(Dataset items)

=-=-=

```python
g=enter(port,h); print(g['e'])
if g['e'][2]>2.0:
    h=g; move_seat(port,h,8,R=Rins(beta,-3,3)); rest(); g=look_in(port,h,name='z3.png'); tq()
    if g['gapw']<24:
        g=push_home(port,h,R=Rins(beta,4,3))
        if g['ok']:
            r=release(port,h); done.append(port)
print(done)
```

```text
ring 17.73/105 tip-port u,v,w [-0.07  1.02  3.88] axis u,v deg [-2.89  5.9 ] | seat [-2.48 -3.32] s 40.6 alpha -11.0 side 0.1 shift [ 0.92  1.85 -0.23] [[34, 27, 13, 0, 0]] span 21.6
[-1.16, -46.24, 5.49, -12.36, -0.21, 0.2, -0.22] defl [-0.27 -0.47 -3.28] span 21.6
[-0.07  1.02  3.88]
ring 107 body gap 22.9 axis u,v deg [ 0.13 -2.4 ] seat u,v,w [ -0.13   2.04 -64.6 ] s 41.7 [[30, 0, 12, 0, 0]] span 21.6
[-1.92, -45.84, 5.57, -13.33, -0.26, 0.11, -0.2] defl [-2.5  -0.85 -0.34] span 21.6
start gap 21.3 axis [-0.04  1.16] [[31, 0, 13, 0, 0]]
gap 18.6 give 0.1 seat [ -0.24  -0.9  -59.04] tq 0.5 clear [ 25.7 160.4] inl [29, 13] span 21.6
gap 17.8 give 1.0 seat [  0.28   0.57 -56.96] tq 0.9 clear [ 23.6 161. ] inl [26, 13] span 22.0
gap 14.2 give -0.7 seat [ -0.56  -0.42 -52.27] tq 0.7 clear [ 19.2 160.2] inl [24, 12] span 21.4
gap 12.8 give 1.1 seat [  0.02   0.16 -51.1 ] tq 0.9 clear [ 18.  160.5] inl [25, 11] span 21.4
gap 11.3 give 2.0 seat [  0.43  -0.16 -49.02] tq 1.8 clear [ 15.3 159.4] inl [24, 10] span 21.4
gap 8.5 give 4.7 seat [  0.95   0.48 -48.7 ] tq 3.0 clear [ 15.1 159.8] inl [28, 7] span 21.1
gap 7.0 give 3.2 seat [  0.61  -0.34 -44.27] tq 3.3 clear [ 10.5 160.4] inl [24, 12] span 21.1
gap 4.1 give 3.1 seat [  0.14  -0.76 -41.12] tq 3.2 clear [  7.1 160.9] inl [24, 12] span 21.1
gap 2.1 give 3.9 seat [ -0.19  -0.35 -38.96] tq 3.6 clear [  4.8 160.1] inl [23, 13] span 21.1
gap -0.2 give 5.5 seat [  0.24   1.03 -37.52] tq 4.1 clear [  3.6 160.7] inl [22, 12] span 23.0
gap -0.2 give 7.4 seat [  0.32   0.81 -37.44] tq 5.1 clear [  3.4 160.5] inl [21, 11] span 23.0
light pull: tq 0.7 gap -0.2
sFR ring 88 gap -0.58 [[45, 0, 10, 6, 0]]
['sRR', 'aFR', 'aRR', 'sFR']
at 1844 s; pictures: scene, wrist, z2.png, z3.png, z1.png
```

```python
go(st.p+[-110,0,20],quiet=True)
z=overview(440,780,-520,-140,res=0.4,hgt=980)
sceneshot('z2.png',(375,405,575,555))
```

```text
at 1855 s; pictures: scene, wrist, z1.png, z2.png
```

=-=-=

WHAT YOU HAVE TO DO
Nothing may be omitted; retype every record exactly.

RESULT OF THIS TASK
```python
g=enter(port,h); print(g['e'])
if g['e'][2]>2.0:
    h=g; move_seat(port,h,8,R=Rins(beta,-3,3)); rest(); g=look_in(port,h,name='z3.png'); tq()
    if g['gapw']<24:
        g=push_home(port,h,R=Rins(beta,4,3))
        if g['ok']:
            r=release(port,h); done.append(port)
print(done)
```

```text
ring 17.73/105 tip-port u,v,w [-0.07  1.02  3.88] axis u,v deg [-2.89  5.9 ] | seat [-2.48 -3.32] s 40.6 alpha -11.0 side 0.1 shift [ 0.92  1.85 -0.23] [[34, 27, 13, 0, 0]] span 21.6
[-1.16, -46.24, 5.49, -12.36, -0.21, 0.2, -0.22] defl [-0.27 -0.47 -3.28] span 21.6
[-0.07  1.02  3.88]
ring 107 body gap 22.9 axis u,v deg [ 0.13 -2.4 ] seat u,v,w [ -0.13   2.04 -64.6 ] s 41.7 [[30, 0, 12, 0, 0]] span 21.6
[-1.92, -45.84, 5.57, -13.33, -0.26, 0.11, -0.2] defl [-2.5  -0.85 -0.34] span 21.6
start gap 21.3 axis [-0.04  1.16] [[31, 0, 13, 0, 0]]
gap 18.6 give 0.1 seat [ -0.24  -0.9  -59.04] tq 0.5 clear [ 25.7 160.4] inl [29, 13] span 21.6
gap 17.8 give 1.0 seat [  0.28   0.57 -56.96] tq 0.9 clear [ 23.6 161. ] inl [26, 13] span 22.0
gap 14.2 give -0.7 seat [ -0.56  -0.42 -52.27] tq 0.7 clear [ 19.2 160.2] inl [24, 12] span 21.4
gap 12.8 give 1.1 seat [  0.02   0.16 -51.1 ] tq 0.9 clear [ 18.  160.5] inl [25, 11] span 21.4
gap 11.3 give 2.0 seat [  0.43  -0.16 -49.02] tq 1.8 clear [ 15.3 159.4] inl [24, 10] span 21.4
gap 8.5 give 4.7 seat [  0.95   0.48 -48.7 ] tq 3.0 clear [ 15.1 159.8] inl [28, 7] span 21.1
gap 7.0 give 3.2 seat [  0.61  -0.34 -44.27] tq 3.3 clear [ 10.5 160.4] inl [24, 12] span 21.1
gap 4.1 give 3.1 seat [  0.14  -0.76 -41.12] tq 3.2 clear [  7.1 160.9] inl [24, 12] span 21.1
gap 2.1 give 3.9 seat [ -0.19  -0.35 -38.96] tq 3.6 clear [  4.8 160.1] inl [23, 13] span 21.1
gap -0.2 give 5.5 seat [  0.24   1.03 -37.52] tq 4.1 clear [  3.6 160.7] inl [22, 12] span 23.0
gap -0.2 give 7.4 seat [  0.32   0.81 -37.44] tq 5.1 clear [  3.4 160.5] inl [21, 11] span 23.0
light pull: tq 0.7 gap -0.2
sFR ring 88 gap -0.58 [[45, 0, 10, 6, 0]]
['sRR', 'aFR', 'aRR', 'sFR']
at 1844 s; pictures: scene, wrist, z2.png, z3.png, z1.png
```

```python
go(st.p+[-110,0,20],quiet=True)
z=overview(440,780,-520,-140,res=0.4,hgt=980)
sceneshot('z2.png',(375,405,575,555))
```

```text
at 1855 s; pictures: scene, wrist, z1.png, z2.png
```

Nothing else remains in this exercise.